Única companheira de Ulisses em seu retorno a Ítaca e expressão subjacente no olhar do Cristo rodeado de apóstolos, a solidão, esta consciência da fragilidade de nossa condição, impregna cada plano do filme de Ettore Scola como uma escuridão implacável.
Ação se passa num período em que o fascismo dominava a Itália
A ação transcorre no final dos anos 30, durante a histórica visita de Adolf Hitler a Roma. Um conjunto de prédios é esvaziado em decorrência do evento deixando apenas quatro pessoas: Gabrielle e Antonietta, a zeladora irascível e um papagaio. Este último, um agente do destino que provoca o cruzamento dos caminhos dos protagonistas é, também, pela habilidade de falar, um ícone da incomunicabilidade, razão essencial do moderno cinema italiano.
O cenário gigantesco e a épica parada fascista servem como um pano de fundo fantasmagórico para um drama íntimo, minúsculo. Tal qual seus antecessores Luchino Visconti ("Morte em Veneza"), Federico Fellini ("Julieta dos espíritos") e Michelangelo Antonioni ("O eclipse"), Scola promove um sensível encontro entre a tradição italiana da ópera com a incapacidade de entendimento no homem contemporâneo.
Esta tristeza é incorporada ao filme por meio, sobretudo, da cor. O cinza, o bege e o pálido dourado pintam um filme a cores sobre a memória preta e branca. Tal caracterização lúgubre, sinistra, é extraída dos restos da terrível iconografia fascista, cheia de marcas da morte. No trágico final, os protagonistas reassumem suas posições retornando para as sombras silenciosas depois do catártico conflito.

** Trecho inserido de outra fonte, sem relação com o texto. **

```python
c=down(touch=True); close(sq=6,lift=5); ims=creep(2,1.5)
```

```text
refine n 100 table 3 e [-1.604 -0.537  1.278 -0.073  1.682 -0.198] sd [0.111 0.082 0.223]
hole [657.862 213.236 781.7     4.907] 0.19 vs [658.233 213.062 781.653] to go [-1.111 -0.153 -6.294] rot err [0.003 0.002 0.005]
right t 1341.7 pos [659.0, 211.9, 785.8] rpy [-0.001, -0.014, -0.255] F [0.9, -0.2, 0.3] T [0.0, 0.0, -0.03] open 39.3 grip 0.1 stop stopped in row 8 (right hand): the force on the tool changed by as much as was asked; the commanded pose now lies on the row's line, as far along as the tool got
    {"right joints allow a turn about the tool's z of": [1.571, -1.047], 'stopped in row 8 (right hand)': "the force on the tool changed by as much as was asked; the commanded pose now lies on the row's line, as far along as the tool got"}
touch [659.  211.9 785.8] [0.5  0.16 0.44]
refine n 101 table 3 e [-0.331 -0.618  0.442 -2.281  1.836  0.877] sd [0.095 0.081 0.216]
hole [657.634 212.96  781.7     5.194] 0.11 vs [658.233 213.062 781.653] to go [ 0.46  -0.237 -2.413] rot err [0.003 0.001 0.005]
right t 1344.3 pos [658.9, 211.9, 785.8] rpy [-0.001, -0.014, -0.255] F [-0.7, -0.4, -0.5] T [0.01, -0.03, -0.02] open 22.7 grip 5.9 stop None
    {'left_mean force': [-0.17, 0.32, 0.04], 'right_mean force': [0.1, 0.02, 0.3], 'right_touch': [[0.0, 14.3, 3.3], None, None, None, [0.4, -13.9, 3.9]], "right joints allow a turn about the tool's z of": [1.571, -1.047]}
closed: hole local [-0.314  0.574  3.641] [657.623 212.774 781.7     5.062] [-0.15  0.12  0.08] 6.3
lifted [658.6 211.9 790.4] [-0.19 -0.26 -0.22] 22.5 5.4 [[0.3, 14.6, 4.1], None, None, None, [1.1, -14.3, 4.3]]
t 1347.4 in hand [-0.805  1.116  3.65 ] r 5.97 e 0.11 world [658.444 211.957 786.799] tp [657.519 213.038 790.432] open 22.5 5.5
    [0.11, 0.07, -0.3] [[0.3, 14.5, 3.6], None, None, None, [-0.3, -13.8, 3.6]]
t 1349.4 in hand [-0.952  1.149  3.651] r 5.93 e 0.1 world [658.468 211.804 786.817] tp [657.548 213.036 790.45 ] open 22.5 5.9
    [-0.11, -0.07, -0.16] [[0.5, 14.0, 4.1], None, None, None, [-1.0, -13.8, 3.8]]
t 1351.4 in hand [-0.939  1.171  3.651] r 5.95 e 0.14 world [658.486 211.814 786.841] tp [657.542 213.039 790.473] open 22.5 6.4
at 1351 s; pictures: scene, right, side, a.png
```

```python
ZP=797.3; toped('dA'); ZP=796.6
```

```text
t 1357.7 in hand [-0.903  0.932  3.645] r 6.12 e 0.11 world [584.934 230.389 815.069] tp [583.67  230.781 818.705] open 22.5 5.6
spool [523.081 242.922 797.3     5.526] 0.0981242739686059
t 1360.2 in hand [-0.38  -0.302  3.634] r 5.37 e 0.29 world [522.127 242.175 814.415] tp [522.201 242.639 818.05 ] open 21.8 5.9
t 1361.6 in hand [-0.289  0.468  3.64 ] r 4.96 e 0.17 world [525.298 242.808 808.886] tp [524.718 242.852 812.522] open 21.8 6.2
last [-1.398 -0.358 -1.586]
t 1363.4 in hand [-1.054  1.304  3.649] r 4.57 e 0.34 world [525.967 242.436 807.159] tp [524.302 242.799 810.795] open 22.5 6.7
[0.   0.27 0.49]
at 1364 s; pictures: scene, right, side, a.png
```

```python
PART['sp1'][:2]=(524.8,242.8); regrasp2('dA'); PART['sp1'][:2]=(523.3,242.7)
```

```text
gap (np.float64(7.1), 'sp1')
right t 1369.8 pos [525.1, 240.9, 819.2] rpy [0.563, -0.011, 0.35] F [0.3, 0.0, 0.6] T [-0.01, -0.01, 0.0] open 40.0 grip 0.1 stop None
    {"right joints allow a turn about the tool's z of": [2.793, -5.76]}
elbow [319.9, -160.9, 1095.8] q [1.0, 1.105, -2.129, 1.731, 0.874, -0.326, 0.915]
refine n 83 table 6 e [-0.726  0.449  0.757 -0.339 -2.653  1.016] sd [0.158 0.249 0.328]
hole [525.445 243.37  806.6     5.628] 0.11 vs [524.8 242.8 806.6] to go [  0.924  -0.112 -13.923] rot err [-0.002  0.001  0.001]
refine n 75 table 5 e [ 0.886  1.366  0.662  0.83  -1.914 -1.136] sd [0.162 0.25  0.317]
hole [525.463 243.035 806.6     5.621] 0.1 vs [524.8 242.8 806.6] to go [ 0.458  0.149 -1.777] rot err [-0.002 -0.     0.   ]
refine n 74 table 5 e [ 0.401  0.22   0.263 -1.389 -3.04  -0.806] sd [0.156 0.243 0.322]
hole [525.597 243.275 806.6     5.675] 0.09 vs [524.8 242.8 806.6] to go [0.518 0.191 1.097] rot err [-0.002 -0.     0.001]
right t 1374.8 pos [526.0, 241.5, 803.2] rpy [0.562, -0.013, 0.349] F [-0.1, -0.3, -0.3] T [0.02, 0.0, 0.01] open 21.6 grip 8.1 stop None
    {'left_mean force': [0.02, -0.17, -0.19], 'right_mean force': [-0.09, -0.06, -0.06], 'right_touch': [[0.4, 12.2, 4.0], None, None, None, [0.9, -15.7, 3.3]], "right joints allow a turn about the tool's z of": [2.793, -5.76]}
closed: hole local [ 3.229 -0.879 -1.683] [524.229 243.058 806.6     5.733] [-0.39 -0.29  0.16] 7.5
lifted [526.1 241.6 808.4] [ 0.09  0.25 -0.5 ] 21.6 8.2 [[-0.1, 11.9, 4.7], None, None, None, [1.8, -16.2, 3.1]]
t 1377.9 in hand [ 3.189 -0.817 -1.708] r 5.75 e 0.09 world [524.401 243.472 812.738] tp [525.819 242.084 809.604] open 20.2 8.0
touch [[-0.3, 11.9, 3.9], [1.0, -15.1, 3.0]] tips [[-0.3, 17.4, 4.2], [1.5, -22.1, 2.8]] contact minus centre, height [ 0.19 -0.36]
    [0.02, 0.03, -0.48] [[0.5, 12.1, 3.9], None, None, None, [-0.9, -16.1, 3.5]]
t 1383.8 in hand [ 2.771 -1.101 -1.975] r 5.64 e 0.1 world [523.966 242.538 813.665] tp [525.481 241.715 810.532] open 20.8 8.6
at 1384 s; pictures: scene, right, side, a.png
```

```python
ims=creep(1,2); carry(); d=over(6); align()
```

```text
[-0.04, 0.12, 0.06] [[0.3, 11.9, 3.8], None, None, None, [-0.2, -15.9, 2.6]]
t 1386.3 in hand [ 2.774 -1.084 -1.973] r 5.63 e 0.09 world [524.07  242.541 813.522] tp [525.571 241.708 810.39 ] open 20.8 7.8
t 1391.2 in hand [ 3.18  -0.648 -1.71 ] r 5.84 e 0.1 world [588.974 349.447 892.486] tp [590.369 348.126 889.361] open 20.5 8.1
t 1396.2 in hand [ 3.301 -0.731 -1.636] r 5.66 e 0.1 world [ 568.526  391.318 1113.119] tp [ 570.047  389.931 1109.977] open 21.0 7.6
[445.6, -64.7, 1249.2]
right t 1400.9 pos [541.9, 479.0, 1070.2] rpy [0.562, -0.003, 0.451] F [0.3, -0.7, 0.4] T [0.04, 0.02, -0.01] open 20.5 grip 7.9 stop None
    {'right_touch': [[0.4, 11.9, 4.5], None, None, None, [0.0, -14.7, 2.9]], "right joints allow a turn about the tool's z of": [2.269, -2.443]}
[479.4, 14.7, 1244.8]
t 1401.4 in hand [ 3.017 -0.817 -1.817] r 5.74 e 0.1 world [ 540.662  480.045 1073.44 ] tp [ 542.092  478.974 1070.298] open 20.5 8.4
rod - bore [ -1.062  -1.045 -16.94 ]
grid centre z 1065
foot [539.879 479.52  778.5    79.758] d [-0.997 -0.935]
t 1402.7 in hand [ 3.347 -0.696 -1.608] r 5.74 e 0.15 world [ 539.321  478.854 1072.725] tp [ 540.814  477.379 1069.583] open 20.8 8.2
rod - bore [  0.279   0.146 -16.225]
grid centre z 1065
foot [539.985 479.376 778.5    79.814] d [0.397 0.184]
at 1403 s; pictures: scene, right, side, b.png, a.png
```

Apesar do encontro ser revelador, e em certa medida libertador para os personagens, a tristeza e a violência nunca os abandona. Na estranhíssima "cena de amor", por exemplo, podemos antever um sujeito frágil que se submete à incontrolável pulsão erótica da dona de casa fascista.
As expressões dos atores indicam o descompasso dos sentimentos e o mal-estar é agravado pelo tonitruante hino da juventude hitlerista. O amor para Gabrielle já tinha aparecido antes na brincadeira nos varais. O sexo posterior é praticado como um doce assassinato.
Apesar de toda dilaceração dramática, Ettore Scola realiza uma obra sensível que foge à obviedade e chega até nós, não por meio de sua "atualidade" (isto já está na definição da arte), mas como algo mais essencial: um encantador passeio pelas feias paisagens da nossa alma.